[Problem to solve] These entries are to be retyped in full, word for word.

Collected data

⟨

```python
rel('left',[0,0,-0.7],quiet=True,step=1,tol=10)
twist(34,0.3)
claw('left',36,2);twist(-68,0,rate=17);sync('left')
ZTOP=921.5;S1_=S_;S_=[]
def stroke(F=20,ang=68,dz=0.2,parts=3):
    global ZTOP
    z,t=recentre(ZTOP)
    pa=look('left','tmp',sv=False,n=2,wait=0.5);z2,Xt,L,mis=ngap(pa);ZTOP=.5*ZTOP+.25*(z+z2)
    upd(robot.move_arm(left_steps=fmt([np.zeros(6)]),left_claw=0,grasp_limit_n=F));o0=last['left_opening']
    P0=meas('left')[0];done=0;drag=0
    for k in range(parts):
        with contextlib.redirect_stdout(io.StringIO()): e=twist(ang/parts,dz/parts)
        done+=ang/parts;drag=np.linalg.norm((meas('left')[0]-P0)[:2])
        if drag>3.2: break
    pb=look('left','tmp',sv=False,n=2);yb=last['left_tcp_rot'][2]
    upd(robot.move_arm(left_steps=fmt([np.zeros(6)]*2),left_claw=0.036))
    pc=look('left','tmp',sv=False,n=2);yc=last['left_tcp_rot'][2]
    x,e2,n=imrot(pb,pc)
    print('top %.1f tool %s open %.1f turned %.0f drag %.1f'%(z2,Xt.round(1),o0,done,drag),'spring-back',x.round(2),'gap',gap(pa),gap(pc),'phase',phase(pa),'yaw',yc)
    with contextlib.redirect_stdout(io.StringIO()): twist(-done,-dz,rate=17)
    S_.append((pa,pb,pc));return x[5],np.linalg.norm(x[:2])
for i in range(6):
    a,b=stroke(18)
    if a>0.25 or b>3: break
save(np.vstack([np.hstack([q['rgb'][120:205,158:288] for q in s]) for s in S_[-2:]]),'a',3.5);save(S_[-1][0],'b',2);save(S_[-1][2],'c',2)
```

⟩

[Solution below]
```python
rel('left',[0,0,-0.7],quiet=True,step=1,tol=10)
twist(34,0.3)
claw('left',36,2);twist(-68,0,rate=17);sync('left')
ZTOP=921.5;S1_=S_;S_=[]
def stroke(F=20,ang=68,dz=0.2,parts=3):
    global ZTOP
    z,t=recentre(ZTOP)
    pa=look('left','tmp',sv=False,n=2,wait=0.5);z2,Xt,L,mis=ngap(pa);ZTOP=.5*ZTOP+.25*(z+z2)
    upd(robot.move_arm(left_steps=fmt([np.zeros(6)]),left_claw=0,grasp_limit_n=F));o0=last['left_opening']
    P0=meas('left')[0];done=0;drag=0
    for k in range(parts):
        with contextlib.redirect_stdout(io.StringIO()): e=twist(ang/parts,dz/parts)
        done+=ang/parts;drag=np.linalg.norm((meas('left')[0]-P0)[:2])
        if drag>3.2: break
    pb=look('left','tmp',sv=False,n=2);yb=last['left_tcp_rot'][2]
    upd(robot.move_arm(left_steps=fmt([np.zeros(6)]*2),left_claw=0.036))
    pc=look('left','tmp',sv=False,n=2);yc=last['left_tcp_rot'][2]
    x,e2,n=imrot(pb,pc)
    print('top %.1f tool %s open %.1f turned %.0f drag %.1f'%(z2,Xt.round(1),o0,done,drag),'spring-back',x.round(2),'gap',gap(pa),gap(pc),'phase',phase(pa),'yaw',yc)
    with contextlib.redirect_stdout(io.StringIO()): twist(-done,-dz,rate=17)
    S_.append((pa,pb,pc));return x[5],np.linalg.norm(x[:2])
for i in range(6):
    a,b=stroke(18)
    if a>0.25 or b>3: break
save(np.vstack([np.hstack([q['rgb'][120:205,158:288] for q in s]) for s in S_[-2:]]),'a',3.5);save(S_[-1][0],'b',2);save(S_[-1][2],'c',2)
```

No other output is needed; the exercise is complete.